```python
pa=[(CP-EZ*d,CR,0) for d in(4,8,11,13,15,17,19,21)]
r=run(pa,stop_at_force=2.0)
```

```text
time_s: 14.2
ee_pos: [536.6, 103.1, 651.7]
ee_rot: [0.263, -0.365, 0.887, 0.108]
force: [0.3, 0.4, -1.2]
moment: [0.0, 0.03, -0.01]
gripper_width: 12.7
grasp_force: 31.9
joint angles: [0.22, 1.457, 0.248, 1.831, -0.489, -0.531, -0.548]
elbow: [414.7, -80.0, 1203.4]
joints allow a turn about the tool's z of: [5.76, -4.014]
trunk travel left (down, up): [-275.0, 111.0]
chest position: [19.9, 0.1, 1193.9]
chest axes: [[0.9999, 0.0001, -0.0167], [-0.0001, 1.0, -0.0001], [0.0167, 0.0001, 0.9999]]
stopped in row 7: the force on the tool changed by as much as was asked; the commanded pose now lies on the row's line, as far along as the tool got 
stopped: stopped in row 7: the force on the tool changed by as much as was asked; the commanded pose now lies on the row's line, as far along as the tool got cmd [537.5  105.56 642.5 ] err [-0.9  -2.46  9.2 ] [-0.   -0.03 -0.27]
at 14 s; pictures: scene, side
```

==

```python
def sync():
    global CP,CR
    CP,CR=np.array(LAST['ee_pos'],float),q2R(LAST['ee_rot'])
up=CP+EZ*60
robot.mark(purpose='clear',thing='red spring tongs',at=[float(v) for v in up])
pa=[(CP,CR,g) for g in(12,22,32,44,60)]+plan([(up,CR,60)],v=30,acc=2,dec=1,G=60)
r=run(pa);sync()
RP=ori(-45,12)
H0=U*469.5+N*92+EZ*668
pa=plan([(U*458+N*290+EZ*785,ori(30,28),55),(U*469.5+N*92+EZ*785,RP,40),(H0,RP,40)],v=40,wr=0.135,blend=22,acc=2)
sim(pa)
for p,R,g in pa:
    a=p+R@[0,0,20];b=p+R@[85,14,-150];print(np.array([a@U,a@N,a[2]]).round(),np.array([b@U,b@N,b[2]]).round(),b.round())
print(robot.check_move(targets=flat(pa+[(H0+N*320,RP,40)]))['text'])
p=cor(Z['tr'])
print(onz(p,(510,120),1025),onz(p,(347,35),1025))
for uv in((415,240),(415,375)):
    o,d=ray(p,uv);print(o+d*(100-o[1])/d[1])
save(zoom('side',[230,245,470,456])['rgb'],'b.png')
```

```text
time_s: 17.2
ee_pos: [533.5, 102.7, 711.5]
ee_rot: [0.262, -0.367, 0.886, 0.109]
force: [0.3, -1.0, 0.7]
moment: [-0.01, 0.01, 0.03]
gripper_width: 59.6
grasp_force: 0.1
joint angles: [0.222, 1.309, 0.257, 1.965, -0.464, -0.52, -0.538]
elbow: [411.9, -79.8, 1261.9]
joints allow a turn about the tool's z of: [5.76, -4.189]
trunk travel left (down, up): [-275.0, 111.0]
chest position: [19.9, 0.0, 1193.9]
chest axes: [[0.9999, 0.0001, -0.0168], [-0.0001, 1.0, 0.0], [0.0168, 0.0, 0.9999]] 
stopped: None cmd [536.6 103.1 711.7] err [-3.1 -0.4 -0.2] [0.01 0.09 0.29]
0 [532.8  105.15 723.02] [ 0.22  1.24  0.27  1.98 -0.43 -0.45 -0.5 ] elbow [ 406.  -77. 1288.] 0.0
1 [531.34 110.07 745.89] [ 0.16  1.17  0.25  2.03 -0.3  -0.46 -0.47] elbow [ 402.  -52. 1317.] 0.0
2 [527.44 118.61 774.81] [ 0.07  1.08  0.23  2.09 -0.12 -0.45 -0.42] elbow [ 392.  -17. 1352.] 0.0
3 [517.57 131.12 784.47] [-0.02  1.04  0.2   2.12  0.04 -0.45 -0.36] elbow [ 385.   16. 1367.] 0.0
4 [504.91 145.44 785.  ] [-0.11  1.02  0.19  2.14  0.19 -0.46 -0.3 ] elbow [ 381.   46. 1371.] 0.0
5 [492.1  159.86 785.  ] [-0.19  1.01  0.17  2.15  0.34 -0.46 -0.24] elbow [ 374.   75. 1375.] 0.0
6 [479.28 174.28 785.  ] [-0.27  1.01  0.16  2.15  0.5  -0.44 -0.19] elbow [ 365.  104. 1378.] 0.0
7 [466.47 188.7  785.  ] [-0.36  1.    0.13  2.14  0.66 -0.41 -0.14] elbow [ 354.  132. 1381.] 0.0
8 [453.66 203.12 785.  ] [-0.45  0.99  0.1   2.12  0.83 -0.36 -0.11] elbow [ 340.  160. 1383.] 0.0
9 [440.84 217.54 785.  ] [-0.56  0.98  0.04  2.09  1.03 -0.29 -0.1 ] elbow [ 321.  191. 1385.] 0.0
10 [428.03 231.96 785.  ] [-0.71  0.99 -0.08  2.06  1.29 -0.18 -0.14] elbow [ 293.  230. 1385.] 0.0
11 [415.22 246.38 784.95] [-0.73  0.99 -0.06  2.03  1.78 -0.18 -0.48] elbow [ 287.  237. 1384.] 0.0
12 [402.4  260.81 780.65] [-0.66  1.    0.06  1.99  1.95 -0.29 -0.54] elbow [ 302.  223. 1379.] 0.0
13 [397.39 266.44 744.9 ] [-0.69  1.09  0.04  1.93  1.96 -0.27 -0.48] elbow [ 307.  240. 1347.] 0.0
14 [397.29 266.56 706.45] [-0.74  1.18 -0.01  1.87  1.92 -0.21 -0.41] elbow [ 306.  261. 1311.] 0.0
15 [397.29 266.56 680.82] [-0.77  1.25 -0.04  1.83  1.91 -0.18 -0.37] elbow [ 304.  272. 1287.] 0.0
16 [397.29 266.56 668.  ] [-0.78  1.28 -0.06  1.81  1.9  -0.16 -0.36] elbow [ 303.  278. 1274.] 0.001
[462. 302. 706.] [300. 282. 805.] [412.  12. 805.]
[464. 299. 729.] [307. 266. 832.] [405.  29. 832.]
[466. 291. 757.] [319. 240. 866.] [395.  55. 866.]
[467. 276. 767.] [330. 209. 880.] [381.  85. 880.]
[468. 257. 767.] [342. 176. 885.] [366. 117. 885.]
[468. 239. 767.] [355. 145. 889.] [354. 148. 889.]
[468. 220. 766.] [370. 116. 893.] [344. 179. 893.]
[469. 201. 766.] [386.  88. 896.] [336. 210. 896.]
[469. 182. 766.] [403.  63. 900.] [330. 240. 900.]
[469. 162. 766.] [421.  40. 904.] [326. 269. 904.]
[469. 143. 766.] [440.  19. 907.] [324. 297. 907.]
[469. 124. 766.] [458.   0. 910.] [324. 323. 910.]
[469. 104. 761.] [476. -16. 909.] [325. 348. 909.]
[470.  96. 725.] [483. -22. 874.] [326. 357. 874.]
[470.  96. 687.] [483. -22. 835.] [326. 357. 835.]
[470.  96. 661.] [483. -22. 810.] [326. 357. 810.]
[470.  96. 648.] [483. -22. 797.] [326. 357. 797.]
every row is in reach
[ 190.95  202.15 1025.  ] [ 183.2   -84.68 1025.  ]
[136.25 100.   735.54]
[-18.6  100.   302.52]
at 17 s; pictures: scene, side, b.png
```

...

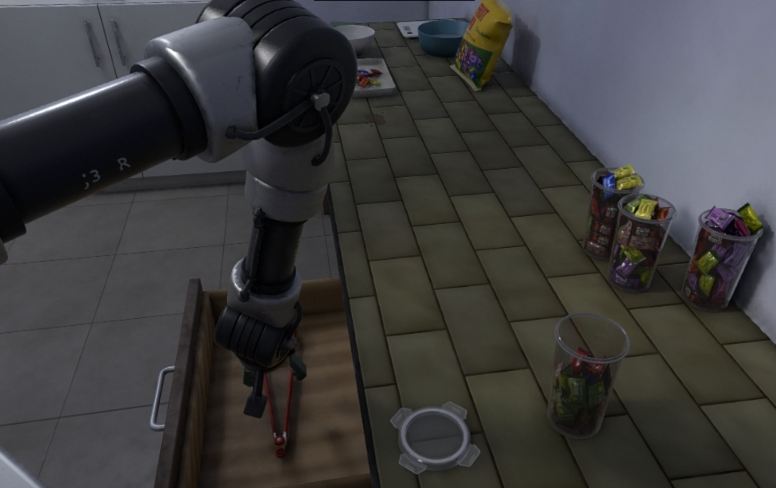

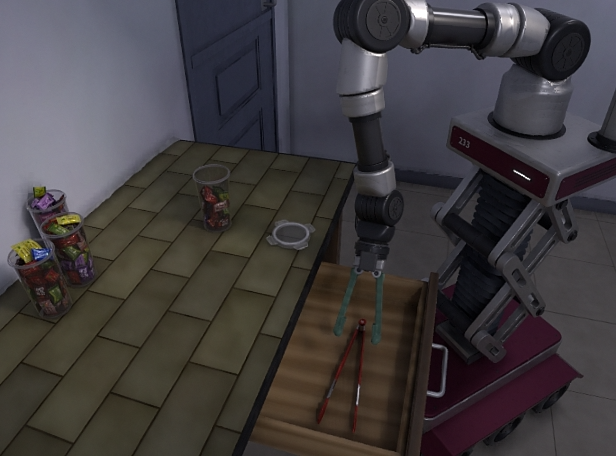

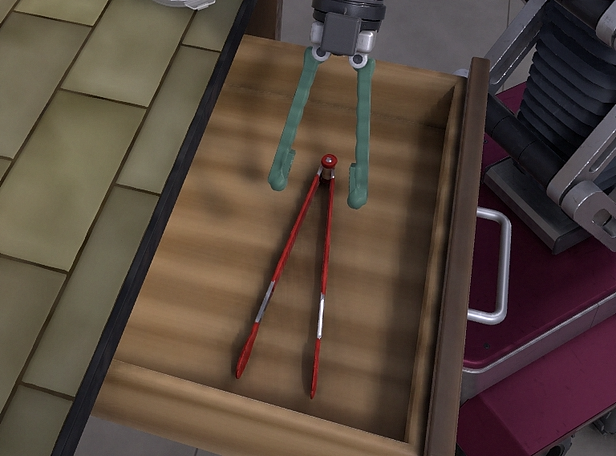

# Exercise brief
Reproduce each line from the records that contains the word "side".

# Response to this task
at 14 s; pictures: scene, side
save(zoom('side',[230,245,470,456])['rgb'],'b.png')
at 17 s; pictures: scene, side, b.png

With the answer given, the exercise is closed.